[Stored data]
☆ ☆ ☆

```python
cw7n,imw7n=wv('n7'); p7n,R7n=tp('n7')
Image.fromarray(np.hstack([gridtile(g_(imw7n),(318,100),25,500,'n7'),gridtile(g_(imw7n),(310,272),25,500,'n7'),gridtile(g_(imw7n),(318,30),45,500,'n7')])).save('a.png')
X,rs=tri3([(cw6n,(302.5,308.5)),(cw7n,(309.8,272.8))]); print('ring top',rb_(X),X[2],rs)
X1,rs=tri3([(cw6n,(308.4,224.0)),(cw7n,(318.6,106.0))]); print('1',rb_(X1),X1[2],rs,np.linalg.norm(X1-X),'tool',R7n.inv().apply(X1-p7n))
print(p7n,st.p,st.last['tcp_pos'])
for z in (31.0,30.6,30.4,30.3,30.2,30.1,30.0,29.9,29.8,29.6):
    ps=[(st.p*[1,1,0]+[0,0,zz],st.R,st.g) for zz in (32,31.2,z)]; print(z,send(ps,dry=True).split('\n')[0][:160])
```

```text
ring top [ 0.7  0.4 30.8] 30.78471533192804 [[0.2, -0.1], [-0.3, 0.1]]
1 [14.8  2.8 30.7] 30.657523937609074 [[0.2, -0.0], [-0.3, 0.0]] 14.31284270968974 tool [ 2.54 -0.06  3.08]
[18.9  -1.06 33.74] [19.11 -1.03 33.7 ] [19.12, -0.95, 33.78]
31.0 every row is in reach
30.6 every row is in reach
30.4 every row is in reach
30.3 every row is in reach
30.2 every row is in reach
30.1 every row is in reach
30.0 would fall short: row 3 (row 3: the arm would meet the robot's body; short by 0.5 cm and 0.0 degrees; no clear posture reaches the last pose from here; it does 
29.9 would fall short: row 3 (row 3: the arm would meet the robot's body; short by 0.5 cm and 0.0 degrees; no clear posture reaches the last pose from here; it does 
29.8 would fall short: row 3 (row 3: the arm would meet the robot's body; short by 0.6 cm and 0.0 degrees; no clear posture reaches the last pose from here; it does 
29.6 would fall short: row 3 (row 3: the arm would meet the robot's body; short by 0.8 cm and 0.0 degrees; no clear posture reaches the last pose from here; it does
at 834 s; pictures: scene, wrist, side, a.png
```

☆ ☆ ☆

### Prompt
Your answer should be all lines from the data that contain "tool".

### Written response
X1,rs=tri3([(cw6n,(308.4,224.0)),(cw7n,(318.6,106.0))]); print('1',rb_(X1),X1[2],rs,np.linalg.norm(X1-X),'tool',R7n.inv().apply(X1-p7n))
1 [14.8  2.8 30.7] 30.657523937609074 [[0.2, -0.0], [-0.3, 0.0]] 14.31284270968974 tool [ 2.54 -0.06  3.08]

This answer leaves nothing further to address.